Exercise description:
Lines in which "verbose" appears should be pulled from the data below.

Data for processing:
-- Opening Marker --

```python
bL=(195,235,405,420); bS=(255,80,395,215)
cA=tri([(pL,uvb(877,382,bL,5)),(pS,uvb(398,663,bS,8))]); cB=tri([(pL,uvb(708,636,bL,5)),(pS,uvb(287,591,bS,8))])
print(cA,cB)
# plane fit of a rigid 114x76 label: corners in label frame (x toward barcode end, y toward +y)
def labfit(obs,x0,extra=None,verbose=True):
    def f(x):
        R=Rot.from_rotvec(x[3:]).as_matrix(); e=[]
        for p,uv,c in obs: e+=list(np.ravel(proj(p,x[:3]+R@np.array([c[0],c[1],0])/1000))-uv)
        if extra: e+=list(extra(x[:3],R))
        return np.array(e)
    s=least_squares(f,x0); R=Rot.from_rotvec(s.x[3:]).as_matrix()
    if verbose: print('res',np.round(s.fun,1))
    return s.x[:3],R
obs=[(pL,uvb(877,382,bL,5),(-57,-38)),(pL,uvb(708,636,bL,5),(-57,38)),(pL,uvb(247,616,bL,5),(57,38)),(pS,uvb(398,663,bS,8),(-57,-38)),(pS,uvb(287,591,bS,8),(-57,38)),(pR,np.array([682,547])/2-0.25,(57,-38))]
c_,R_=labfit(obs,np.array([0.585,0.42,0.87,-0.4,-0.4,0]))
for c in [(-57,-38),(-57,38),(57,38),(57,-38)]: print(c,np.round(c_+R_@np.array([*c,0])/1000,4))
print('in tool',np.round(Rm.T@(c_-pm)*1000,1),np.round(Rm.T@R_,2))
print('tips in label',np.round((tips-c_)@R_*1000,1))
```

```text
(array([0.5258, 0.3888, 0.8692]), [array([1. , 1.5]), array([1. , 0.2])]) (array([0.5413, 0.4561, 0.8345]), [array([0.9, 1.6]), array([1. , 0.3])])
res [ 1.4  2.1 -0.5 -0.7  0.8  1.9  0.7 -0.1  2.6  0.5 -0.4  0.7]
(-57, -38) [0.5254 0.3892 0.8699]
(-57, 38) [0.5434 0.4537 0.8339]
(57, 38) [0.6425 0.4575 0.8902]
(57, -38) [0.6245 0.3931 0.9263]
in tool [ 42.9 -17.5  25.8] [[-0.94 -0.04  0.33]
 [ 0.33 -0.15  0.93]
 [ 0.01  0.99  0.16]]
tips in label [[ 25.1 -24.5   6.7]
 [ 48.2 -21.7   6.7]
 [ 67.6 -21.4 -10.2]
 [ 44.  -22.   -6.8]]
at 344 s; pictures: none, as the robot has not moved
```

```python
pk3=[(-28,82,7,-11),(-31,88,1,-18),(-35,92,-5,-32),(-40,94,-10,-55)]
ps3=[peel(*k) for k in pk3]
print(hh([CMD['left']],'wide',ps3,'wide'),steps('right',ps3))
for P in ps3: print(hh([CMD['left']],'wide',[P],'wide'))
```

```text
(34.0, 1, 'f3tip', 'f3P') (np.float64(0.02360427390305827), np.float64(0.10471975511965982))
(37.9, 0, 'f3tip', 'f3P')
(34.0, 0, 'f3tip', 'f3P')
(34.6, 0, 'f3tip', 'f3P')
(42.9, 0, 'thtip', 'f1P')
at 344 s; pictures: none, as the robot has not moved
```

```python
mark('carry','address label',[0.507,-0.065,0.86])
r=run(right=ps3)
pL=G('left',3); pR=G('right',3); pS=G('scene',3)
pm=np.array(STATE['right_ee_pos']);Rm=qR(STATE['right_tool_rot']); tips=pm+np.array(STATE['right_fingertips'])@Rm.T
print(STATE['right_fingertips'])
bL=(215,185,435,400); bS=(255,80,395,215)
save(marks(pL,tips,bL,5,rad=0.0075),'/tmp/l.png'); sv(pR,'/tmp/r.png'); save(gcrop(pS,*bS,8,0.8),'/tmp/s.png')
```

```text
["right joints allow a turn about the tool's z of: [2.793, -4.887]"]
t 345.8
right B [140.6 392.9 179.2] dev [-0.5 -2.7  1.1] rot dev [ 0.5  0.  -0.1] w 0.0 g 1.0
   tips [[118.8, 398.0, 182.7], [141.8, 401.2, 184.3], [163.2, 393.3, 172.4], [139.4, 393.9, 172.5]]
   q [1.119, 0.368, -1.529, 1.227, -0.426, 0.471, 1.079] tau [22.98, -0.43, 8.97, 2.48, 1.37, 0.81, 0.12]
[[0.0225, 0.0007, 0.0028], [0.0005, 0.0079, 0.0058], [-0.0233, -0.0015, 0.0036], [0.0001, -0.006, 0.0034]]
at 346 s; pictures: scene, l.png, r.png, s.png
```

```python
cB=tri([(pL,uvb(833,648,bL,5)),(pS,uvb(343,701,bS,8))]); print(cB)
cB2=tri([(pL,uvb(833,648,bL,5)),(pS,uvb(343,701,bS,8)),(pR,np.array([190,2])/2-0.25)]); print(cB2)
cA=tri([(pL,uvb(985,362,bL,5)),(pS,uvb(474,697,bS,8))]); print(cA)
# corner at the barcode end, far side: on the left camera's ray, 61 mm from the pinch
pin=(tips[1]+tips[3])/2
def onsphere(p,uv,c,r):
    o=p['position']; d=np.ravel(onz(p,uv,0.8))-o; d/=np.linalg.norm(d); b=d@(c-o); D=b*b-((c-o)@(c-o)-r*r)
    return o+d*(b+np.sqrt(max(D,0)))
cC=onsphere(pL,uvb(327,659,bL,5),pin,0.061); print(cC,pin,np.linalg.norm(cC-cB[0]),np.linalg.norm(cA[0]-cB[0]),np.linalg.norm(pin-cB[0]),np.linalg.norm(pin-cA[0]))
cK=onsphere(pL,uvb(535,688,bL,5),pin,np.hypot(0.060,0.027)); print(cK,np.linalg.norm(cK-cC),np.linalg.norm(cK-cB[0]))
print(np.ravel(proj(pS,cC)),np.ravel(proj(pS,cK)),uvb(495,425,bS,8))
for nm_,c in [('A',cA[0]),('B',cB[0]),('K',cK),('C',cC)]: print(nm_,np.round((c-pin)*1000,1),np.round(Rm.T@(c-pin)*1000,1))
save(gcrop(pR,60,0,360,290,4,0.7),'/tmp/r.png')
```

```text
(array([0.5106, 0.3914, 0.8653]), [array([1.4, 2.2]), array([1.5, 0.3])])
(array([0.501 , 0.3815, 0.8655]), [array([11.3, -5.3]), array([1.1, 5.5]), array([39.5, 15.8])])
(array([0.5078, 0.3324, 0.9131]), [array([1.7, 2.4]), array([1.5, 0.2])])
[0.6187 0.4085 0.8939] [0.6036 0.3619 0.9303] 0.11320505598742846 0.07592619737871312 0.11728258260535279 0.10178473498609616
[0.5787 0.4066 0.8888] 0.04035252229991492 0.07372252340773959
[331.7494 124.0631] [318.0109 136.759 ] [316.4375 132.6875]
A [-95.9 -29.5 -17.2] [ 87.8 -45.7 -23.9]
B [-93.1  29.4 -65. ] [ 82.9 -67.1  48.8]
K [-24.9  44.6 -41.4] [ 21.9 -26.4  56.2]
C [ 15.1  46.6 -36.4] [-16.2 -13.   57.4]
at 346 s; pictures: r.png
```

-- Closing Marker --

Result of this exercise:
def labfit(obs,x0,extra=None,verbose=True):
    if verbose: print('res',np.round(s.fun,1))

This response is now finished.